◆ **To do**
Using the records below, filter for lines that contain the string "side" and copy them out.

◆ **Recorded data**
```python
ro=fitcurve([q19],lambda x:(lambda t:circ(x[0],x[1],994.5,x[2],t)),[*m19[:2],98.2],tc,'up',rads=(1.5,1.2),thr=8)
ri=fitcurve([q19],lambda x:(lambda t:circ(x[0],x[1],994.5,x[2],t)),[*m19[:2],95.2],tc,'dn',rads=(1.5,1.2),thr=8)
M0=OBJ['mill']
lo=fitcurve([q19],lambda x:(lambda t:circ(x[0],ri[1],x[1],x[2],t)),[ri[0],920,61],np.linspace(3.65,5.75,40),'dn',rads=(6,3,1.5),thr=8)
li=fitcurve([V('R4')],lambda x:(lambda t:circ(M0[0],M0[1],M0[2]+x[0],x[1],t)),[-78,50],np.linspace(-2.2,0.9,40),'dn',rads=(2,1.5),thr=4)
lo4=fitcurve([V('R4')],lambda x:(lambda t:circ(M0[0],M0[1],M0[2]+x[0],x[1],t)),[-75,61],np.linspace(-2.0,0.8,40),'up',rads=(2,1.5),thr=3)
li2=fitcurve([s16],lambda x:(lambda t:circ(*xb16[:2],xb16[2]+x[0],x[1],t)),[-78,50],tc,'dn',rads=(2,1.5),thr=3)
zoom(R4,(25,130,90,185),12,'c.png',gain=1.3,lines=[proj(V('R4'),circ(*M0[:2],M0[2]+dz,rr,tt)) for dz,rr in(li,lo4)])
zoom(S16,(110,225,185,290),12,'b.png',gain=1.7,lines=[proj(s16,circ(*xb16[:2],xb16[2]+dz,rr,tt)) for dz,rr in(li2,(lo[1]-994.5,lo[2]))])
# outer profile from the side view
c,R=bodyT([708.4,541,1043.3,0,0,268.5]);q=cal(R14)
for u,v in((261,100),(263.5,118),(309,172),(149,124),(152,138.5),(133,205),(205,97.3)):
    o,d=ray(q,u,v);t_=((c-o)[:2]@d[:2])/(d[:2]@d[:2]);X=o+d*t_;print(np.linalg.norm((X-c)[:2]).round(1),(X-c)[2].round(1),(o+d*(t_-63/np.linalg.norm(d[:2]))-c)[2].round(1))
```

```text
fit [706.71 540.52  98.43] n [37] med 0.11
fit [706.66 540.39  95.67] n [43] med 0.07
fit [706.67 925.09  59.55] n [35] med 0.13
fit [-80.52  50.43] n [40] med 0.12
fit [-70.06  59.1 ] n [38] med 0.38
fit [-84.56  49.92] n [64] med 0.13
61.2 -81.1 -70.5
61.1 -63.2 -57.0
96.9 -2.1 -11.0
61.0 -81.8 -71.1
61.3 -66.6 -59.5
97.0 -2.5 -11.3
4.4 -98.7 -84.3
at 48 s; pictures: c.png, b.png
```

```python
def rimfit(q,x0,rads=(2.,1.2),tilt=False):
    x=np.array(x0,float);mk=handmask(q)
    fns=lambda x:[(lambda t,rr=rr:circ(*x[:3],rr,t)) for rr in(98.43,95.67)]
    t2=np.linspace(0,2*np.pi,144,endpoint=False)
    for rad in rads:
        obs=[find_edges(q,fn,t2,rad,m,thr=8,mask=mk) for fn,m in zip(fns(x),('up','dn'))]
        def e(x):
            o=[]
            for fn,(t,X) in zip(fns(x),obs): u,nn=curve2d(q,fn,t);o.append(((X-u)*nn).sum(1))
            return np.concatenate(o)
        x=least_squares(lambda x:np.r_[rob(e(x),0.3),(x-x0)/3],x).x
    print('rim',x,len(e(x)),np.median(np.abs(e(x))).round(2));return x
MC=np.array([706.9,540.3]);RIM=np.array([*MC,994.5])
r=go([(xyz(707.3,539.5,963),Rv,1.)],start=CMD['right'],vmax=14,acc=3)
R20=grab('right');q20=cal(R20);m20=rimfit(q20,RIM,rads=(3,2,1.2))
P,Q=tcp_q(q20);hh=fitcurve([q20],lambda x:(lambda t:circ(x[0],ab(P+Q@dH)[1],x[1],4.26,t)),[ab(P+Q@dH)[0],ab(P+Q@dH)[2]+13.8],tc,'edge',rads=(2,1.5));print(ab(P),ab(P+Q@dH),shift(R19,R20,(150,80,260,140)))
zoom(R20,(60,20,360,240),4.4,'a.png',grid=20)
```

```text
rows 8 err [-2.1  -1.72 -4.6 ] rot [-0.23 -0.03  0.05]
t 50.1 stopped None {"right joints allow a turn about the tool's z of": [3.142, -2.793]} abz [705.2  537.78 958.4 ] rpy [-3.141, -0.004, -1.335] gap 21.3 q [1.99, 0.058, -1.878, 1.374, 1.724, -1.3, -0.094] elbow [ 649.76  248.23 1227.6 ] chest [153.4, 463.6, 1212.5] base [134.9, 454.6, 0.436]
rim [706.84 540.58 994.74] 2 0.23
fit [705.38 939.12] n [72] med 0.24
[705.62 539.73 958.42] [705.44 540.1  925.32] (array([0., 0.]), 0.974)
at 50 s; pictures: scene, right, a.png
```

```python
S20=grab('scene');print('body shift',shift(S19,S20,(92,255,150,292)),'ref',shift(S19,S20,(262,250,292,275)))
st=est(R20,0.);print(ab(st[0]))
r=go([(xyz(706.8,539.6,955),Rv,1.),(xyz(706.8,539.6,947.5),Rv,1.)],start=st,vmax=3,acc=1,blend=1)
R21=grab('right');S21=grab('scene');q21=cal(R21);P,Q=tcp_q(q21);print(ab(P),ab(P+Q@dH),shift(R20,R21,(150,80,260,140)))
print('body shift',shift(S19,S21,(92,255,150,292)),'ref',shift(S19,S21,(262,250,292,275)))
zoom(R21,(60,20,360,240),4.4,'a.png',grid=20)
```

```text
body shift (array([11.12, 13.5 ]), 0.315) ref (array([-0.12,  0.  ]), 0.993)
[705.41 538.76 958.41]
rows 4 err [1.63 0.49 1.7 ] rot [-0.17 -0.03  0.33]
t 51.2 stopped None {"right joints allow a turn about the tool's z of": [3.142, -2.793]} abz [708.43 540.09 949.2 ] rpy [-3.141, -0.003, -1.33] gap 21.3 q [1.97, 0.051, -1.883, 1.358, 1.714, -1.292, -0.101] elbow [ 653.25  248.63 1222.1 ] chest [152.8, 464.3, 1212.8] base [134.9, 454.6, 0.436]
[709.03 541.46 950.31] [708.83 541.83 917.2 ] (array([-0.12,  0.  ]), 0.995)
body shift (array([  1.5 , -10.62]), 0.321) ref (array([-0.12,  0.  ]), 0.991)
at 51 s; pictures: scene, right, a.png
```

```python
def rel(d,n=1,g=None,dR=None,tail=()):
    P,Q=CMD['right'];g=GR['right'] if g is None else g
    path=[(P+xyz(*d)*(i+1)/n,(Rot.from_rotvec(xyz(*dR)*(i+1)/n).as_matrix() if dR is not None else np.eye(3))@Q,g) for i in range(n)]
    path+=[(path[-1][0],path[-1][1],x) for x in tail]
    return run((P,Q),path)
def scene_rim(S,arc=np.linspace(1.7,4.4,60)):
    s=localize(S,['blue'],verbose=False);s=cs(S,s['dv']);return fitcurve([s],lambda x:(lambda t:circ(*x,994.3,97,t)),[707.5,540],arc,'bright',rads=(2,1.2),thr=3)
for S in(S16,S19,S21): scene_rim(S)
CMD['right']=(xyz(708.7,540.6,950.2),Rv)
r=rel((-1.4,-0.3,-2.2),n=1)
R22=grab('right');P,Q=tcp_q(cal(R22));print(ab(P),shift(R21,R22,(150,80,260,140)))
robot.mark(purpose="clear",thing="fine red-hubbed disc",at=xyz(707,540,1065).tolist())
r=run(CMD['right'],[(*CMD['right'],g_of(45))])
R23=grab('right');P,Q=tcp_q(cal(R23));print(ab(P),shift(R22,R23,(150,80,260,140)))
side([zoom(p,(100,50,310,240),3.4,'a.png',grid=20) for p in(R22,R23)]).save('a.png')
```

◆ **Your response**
# outer profile from the side view
side([zoom(p,(100,50,310,240),3.4,'a.png',grid=20) for p in(R22,R23)]).save('a.png')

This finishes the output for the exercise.